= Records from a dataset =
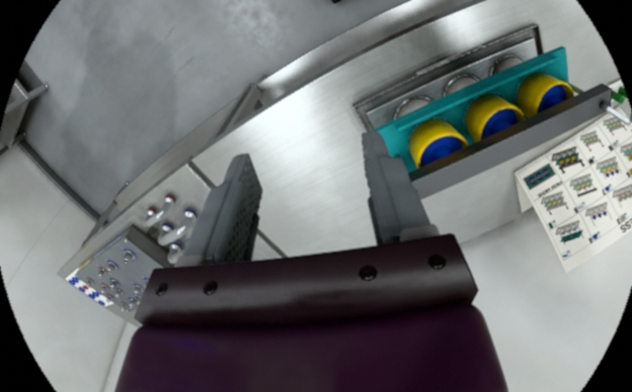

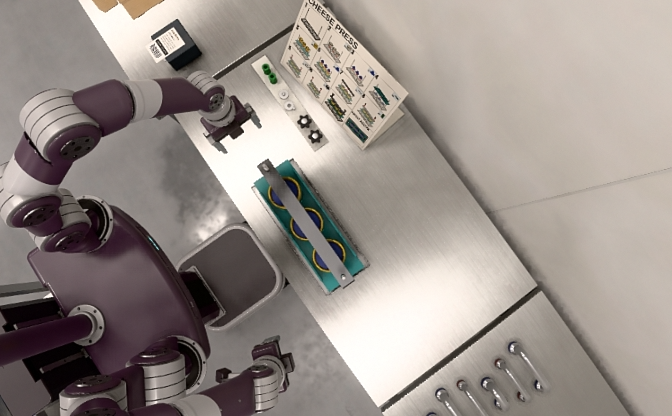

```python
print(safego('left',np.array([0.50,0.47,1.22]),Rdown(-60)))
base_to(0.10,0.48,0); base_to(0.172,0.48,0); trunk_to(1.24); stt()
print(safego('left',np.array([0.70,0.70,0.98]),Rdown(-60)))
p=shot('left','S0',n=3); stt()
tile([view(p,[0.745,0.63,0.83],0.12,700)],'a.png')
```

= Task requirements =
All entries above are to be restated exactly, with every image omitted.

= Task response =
```python
print(safego('left',np.array([0.50,0.47,1.22]),Rdown(-60)))
base_to(0.10,0.48,0); base_to(0.172,0.48,0); trunk_to(1.24); stt()
print(safego('left',np.array([0.70,0.70,0.98]),Rdown(-60)))
p=shot('left','S0',n=3); stt()
tile([view(p,[0.745,0.63,0.83],0.12,700)],'a.png')
```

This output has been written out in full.